Coal Demand Remains Strong
Coal is part of the American pastime and it will remain a valuable part of America's energy future. The U.S. Energy Information Association reports that 21% of U.S. energy consumption in 2010 was from coal. Coal reserves in the United States are estimated at 200 years and nearly 93% of coal usage is used to fuel electricity power. The costs of turning coal into electricity also remain cheaper than natural gas and coal prices have historically remained stable.
There remain environmental concerns about burning coal, the emissions that are produced and landscape destruction. Yet, the United States has spent over $90 billion investing in clean coal technologies. Technologies that now exist make it possible to take out 98% of sulfur dioxide generated and 90% of mercury emitted when coal is burned. Using coal to produce energy over time has become cleaner and more environmentally friendly.
Internationally, coal demand will continue to increase with much of the demand coming from Asia. China continues to grow and India's thermal coal imports are up 33% in the past year. Demand from other Pacific rimmed nations is expected to grow 75% in the next five years. Additionally, more than 770 gigawatts, roughly 2.5 billion tons of coal, of power plants are planned or under construction with much of that growth coming from Asia.
While demand is rising in Asia, supply remains tight. Weather, in particular harsh rains, have diminished supplies in four continents over the past year. Analysts also expect Asia-Australia demand will continue to grow over the next 5 years and will make up 80% of the world's seaborne supply demand. The fact remains that coal production must catch up to meet future coal demand.
Why Peabody Will Benefit
Peabody is the world's largest private coal company and their international exposure has positioned themselves to benefit from increased Asian demand. The company has 28 operations in the United States and Australia and their operations in Australia allow them to sell tons of coal directly to emerging economies. In 2011, the company is targeting a 15% increase in Australian exports.
In the short-term, Peabody's Australian coal segments have reached settlements to provide 3 million tons of metallurgical coal and 4-5 millions tons of thermal coal. These settlements will protect 2011 earnings and 2012 volumes of both types are already leveraged.
As the global economy picks up and Asian demand increases, Peabody will be positioned to gain from the increased demand. In the United States, investments in clean coal technologies will help ensure that coal use continues to play a major part in America's energy use.

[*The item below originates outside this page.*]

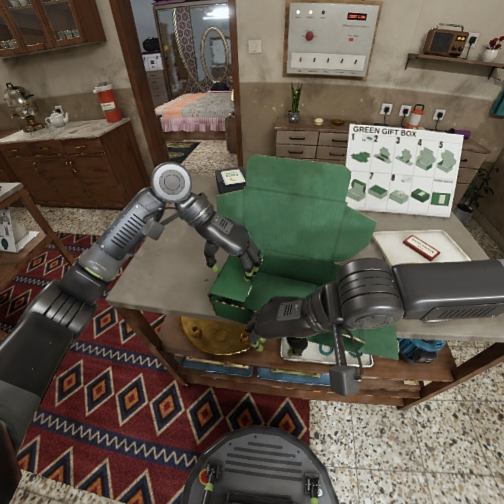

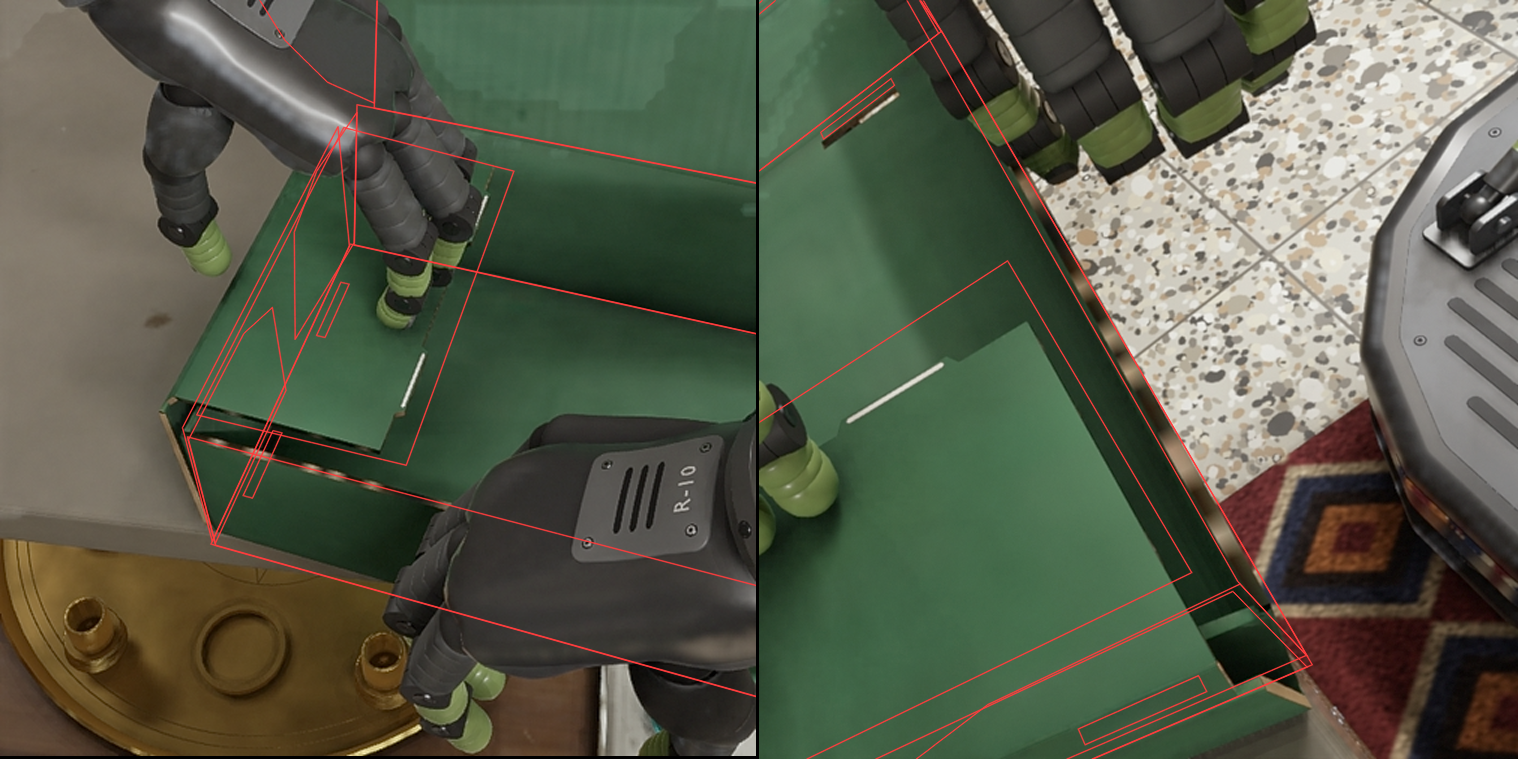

The company has a P/E of 17.9 and a TTM P/E of 18.9. They have $1.4 billion in cash and short-term investments; capital spending for the year is expected to be $900 million and geared towards growth projects. Currently the company also offers a .6% yield which is nothing to brag about.
Looking at the latest quarterly earnings report, operating profit was up 22% and net income increased 32%. Australian revenues were up 30% and total sales volume of coal was up 5%. EBITDA was also up 17% to $417 million. One gray note appears to be the company's net profit margins stand at 12%, less than industry peers.
Nothing in particular jumps out when looking at their valuation and balance sheet. The company has some significant debt and little FCF, yet the quarterly earnings report indicates that they are continuing to grow and benefit from increased coal demand. If the company does partake in significant growth/acquisition financed through significant debt, then they appear to have a pretty solid grounding heading into the future.
Coal still remains one of the cheapest forms of energy and coal supplies remain plentiful. Coal demand will continue to increase due to growing energy demands in Asia and the volatility of high oil prices. Peabody remains a strong pick to benefit from increased coal demand because of their exposure to emerging markets. Coal demand also looks to remain strong in the United States.
I am not the only one who is bullish on Peabody and coal. This past week, Goldman Sachs upgraded the coal sector to Attractive. Goldman Sachs noted that higher oil prices and modest growth in global GDP will help the sector in the near-term.
To conclude, I remain bullish on Peabody and coal and see it as a great long-term investment.
Disclosure: I have no positions in any stocks mentioned, and no plans to initiate any positions within the next 72 hours.